The Heart of the Shires is steeped in history.

A view from the bottom of Castle Street,
Hinckley in the 1990's

A view from the bottom of Castle Street,
Hinckley in the 1930's
Crossways Farm is situated a half mile from the village of Burbage on the Leicestershire/Warwickshire border. It enjoys some excellent views across open countryside towards the Roman Center of England where the Roman roads of Watling Street and the Fosse Way meet at High Cross. The A5 (The Watling Street) stretches from London to North Wales, whereas the Fosse Way comes up through the Cotswolds from Somerset to Nottinghamshire and beyond. At High Cross, the Fosse Way becomes a cart track for a while where it is possible to walk in the path of the Romans of about the middle of the first Century A.D. when this great frontier road was first constructed.
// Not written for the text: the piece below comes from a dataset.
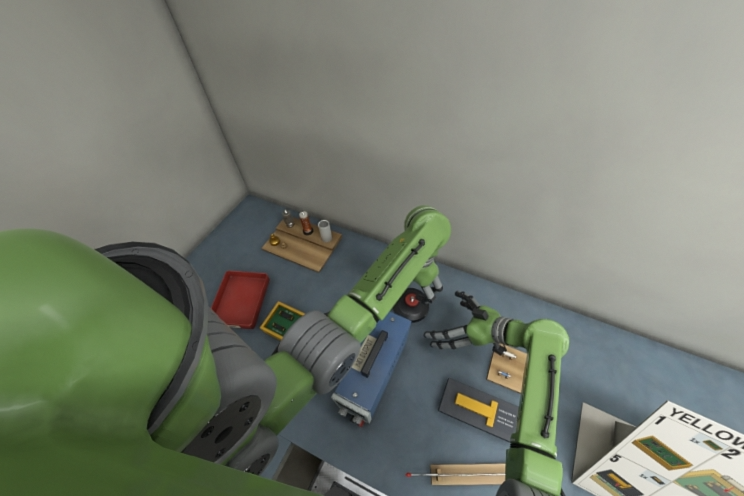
"And Sir, do you mean to stop any of William's wages about the sack he lost the other day at Hinckley fair?"
This mention of Hinckley in Shakespeares play 'Henry IV part II' might come as a surprise to many people because this thriving industrial Leicestershire town is not thought of in historical terms in the same way as other county towns such as Melton Mowbray or Market Harborough. Nevertheless, Hinckley is a very ancient place and its name owes its origin to the Saxon settlement in the "ley" or clearing in the woodland occupied by the followers of Hinck. There is also evidence of a Roman settlement having pre-dated the Saxon one.
After the Norman conquest in the eleventh Century, The Doomsday Book records that there were 69 families in the town - four times as many as in contemporary Birmingham! Of the Norman period, all that remains to be seen today is the bailey and part of the moat of the castle erected by 1151. The Argents Mead, adjacent to the castle, is public landscaped gardens surrounding the Hinckley and Bosworth Borough Council offices.
With the building of the castle the original settlement around The Borough and Bond Street extended into what is now known as Castle Street. Throughout the Middle Ages, Hinckley was a typical market town with a market established since at least 1311. In 1551, King Edward VI granted permission for a market to be held every Monday, and today the town boasts a general market on Mondays (except Bank Holidays) and Saturdays and a Bric-a-Brac market on Fridays.
In 1640, an event occurred of great future significance for the town when William Iliffe set up the first stocking frame in Hinckley, thus marking the beginning of the hosiery and knitwear industry which has made Hinckley internationally known. A surviving example of framework knitters' cottages are preserved in Lower Bond Street and now house the Hinckley and District Museum. Opposite the cottages, the counterpart hosiery factory is the successor of Atkins of Hinckley founded in 1722, the oldest hosiery manufacturer in the world.